The full release notes are available here, and they include a couple of minor breaking changes (with very specific exceptions being raised if you run into them). Specifically, the pysolar dependency has been updated to the latest version (old versions are not supported as the pysolar API changed significantly between versions), and ambiguous dates in Geometry.from_time_and_location
has been dealt with by requiring date-times to be passed in ISO 8601 format. We also no longer require the matplotlib dependency, which makes Py6S a lot easier (and quicker) to install if graphical output is not required.
Code cleanup
More importantly, from my perspective, the Py6S code has had a significant clean-up. The code was relatively high-quality in terms of its operation, but it wasn’t formatted very well, and didn’t use various Python best practices. My excuse for this is that it was first written a long time ago, and I haven’t had time to update it…until now!

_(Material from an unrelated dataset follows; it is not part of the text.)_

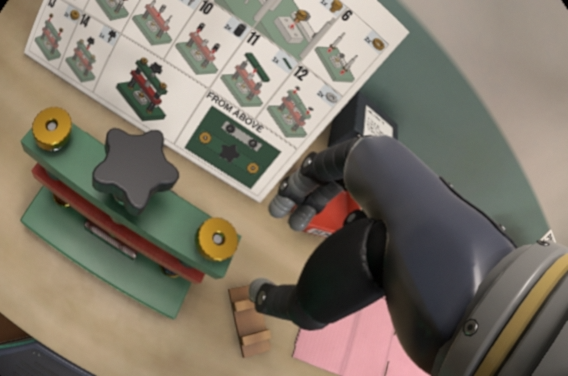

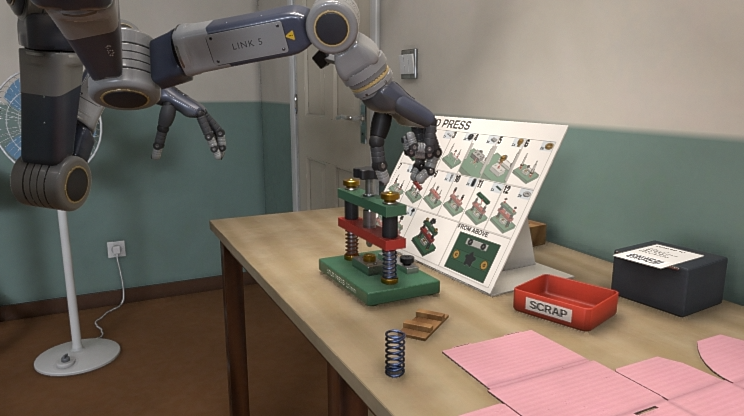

As part of this release, I ran the black formatter on the code-base, and used isort to sort the imports. I then added a pre-commit configuration to run black and isort every time I commit. The following is the contents of my .pre-commit-config.yaml
file:
repos:
- repo: https://github.com/python/black
rev: 20.8b1
hooks:
- id: black
language_version: python3.7
- repo: https://github.com/asottile/seed-isort-config
rev: v2.2.0
hooks:
- id: seed-isort-config
- repo: https://github.com/timothycrosley/isort
rev: 5.5.2 # pick the isort version you'd like to use from https://github.com/timothycrosley/isort/releases
hooks:
- id: isort
This will run black and isort on every commit, and also includes an isort ‘seed’ step that seeds a list of third-party modules that are used, which isort uses internally for some of its operations.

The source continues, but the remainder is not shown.